“That would be terrible,” Phaedrus said, immediately without any hesitation. Then he stopped. “Why would it be worse than if it did it when we were home?”
“Guilt at surviving.” Without meaning to, we both looked at Father as I said that. He was standing by Maecenas at the wheel, looking almost happy. Phaedrus and I looked back at each other, uneasily.
Just then Klymene came along and hustled us into a group learning to shoot from the mast. The first part of this consisted of learning to climb the mast, which was a skill we’d need to acquire in any case. The Excellence was sailed by wind-power, and it required a number of people able to scale the masts to rearrange the sails. We had been organized before we left into three watches, and each watch had officers and sailors, who were people like Maecenas and Erinna who already had the necessary skills. The rest of us would learn as we went along. Some of us knew how to sail fishing boats, but the skill of going aloft and managing the great sails was very different in practice, even though the theory was the same.
I loved everything about the ship that bore my name, the taut ropes, the sea breeze, the way she heeled through the water. I loved the solar-powered deck lamps that began to glow softly as dusk came on. I loved sleeping in a hammock and swaying with the sway of the ship. The voyage was the first time I ever slept aboard—the time we went to Sokratea, we slept in a guest house there. I loved learning the new skills, sail-setting and rope-coiling and mast-climbing. From the crosstrees at the top of the mast I could see for miles, in a wide arc as the mast moved. I volunteered to spend as much time there as I could and to be a lookout. “It’s good because you’re light, but you won’t like it so much in a gale and lashing rain,” Maecenas predicted. He was Father’s age, one of the Children, Captain of the Excellence. I was in his watch, the Eos watch, with Erinna, Phaedrus and Ficino. We came up an hour before dawn and worked until an hour after noon, when the Hesperides watch took over. Father and Kallikles were in that watch. The third watch, the Nyx, took over an hour after sunset. Neleus and Maia were assigned to that. There were thirty people in each watch. I have no idea how Kebes managed to fit a hundred and fifty people into the Goodness, because the Excellence felt crowded with ninety.
The Kyklades are a group of islands that circle Delos, the island where Father was born.

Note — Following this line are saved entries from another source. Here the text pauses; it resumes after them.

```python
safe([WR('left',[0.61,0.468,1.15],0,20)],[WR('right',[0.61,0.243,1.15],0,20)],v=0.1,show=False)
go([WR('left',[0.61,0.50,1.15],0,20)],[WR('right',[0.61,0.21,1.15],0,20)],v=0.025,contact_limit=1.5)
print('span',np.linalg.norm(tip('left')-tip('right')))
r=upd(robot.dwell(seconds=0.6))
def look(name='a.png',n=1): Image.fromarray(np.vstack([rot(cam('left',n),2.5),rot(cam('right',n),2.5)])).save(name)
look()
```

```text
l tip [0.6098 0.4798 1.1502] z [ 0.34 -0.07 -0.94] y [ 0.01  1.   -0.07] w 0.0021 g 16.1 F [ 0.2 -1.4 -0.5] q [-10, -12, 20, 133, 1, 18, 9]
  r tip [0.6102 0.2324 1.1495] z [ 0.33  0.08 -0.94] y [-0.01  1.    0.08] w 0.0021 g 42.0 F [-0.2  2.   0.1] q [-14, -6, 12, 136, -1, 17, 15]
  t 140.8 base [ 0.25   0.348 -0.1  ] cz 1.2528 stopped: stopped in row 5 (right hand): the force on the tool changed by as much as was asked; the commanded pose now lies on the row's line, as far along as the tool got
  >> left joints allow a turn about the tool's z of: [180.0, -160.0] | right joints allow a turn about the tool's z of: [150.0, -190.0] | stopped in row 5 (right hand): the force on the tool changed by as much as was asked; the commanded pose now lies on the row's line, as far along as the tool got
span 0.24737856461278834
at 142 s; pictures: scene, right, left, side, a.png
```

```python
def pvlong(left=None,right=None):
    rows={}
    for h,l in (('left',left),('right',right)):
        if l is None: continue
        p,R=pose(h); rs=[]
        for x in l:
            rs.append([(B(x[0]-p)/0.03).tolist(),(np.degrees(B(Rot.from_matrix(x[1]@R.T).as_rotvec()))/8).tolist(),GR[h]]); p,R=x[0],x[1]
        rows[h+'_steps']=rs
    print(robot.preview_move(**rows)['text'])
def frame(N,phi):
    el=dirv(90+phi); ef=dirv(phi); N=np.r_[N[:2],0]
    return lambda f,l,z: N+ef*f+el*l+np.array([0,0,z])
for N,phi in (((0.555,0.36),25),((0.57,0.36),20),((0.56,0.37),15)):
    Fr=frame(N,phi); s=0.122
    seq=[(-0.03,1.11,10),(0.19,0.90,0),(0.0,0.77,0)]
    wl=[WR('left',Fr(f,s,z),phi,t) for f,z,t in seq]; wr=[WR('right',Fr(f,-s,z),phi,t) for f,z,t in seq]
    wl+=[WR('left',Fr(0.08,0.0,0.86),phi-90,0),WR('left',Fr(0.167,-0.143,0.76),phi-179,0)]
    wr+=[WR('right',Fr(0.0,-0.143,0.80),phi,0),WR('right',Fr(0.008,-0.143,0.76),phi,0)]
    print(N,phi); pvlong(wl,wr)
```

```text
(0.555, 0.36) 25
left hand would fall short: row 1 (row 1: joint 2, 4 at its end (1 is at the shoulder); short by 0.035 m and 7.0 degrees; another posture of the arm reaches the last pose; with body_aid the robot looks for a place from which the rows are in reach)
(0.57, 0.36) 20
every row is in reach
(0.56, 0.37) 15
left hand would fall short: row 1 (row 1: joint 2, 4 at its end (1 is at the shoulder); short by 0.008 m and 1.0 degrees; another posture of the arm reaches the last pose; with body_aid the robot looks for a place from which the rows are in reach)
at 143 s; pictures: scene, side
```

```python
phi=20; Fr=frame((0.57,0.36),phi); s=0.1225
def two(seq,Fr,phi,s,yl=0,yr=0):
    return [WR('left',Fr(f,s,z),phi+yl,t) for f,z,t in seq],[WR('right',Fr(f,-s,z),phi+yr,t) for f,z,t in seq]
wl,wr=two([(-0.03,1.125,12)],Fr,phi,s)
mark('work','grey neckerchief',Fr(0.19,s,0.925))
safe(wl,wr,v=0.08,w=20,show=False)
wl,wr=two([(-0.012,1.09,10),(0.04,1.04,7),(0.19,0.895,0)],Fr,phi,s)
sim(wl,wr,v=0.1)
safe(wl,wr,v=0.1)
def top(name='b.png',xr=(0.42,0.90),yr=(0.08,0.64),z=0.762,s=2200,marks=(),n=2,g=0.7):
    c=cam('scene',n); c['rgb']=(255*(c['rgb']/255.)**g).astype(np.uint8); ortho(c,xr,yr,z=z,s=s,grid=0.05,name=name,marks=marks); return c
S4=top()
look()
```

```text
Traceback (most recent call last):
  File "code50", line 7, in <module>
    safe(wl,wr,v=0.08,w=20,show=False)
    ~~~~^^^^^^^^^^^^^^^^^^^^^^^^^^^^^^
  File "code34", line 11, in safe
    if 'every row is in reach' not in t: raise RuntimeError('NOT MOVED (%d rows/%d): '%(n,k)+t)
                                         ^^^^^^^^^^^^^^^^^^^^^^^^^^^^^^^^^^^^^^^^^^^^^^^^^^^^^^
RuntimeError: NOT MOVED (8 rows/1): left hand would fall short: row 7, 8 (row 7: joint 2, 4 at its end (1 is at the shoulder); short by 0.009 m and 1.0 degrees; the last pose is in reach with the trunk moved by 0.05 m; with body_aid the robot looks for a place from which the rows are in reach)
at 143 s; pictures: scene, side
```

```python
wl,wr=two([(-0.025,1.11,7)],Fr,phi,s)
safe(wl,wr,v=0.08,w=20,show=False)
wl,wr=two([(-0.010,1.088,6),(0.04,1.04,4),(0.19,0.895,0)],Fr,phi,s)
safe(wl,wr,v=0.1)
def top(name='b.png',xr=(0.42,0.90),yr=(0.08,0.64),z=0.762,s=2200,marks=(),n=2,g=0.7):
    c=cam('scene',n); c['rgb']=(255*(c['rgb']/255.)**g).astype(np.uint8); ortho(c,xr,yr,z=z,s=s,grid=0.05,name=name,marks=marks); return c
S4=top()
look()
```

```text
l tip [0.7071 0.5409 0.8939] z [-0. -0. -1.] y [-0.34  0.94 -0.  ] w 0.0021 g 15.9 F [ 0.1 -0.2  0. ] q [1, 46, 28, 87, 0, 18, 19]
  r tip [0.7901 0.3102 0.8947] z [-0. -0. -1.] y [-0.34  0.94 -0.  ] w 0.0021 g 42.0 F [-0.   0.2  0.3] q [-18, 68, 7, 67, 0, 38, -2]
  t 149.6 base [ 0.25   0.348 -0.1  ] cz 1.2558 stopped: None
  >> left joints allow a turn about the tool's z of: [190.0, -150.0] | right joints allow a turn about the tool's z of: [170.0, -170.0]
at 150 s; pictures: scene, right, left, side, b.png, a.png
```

At that time Delos floated on the water, but afterward it was attached to the sea-bed like other lands—or this is the story recounted in the Homeric Hymn to Delian Apollo. (Father says it’s poetically true, whatever that means.) Tiny Delos is the center of the Kyklades, and the other islands do form a rough circle around it. It’s possible to draw them so that they look even more like a circle, and to make Delos seem like the center of the whole Aegean, and the Aegean as the center of the whole world. It depends on your perspective, as Mother used to say. Kallisti is the southernmost of the Kyklades, and to get anywhere from there except Crete you have to sail north. North isn’t a good direction to go in Greece in the spring, because of the winds, so we went northeast, toward Amorgos, which we reached late on the evening of the first day out from home. There were no signs of life ashore, but we weren’t really expecting any. No Amorgians were mentioned in Homer’s Catalog of Ships.
We put down our anchor and slept aboard. Erinna showed me how to sling my hammock, next to hers, and how to get into it sideways. I slept better that night than I had any night since Mother was killed. Erinna woke me before dawn in time for our watch and I sprang out of my hammock, feeling fresh and ready for a new day.
“You seem better,” Erinna said as we came up on deck.
“I feel better. The sea is good for me. And doing different things. I still miss her, but it doesn’t weigh on me the same way. And you were right about writing the autobiography, too.”
“She was right about that,” Erinna said. She hugged me suddenly, and I hugged her back, tightly. “We can remember her without being sucked down into grief.”
“That would be wonderful,” I said. “If only Father could.”
The Nyx watch were ready to hand over to us then, and so we had to work. I swarmed up to the top of the mast and relieved the Nyx lookout there, who that morning was the Captain of the Nyx watch, a Child called Caerellia.
“No signs of life at all,” she said.
I was disappointed. I was hoping for people. Amorgos is about the easiest island to get to from Kallisti, in normal winds, and Neleus had made a very convincing argument that it was the most likely place for Kebes to have founded his city. We put an armed party ashore as soon as it was properly light, then we sailed around the island to collect them from the other side. I wasn’t allowed ashore. Phaedrus and Erinna went, and I looked down from the masthead with envy.
At the end of the Eos watch I stayed on deck, staring over at the Amorgian shore as it slipped past, glancing up occasionally at the Hesperides watch as they ran about trimming sails. Ficino came up to me as I was standing there. The sea-breeze ruffled his white hair where it stuck out under his old red hat. I saw him every day so I didn’t normally think much about it, but he really was the oldest person I had ever met.
He grinned at me. “Not feeling seasick?”
“Not even a twinge,” I replied.
“Good. Well then, it’s time for lessons, I think,” he said.
Ficino was nominally part of the Eos watch, but he had declined learning how to climb the masts and had learned only how to steer, which was both the easiest and the most fun. “Lessons? But surely I’m learning enough just being here. I’ve learned a lot about how the ship works already. And also geography, and I’ll learn history as soon as we locate some people.”
Maia laughed, and I jumped, because I hadn’t heard her come up and she was right next to me on my other side. “You need philosophy and rhetoric and history and mathematics,” she said, as if I wasn’t already ahead of her in mathematics.
“But we don’t have any books,” I said. I had my notebooks, though I had left behind the two I had filled already.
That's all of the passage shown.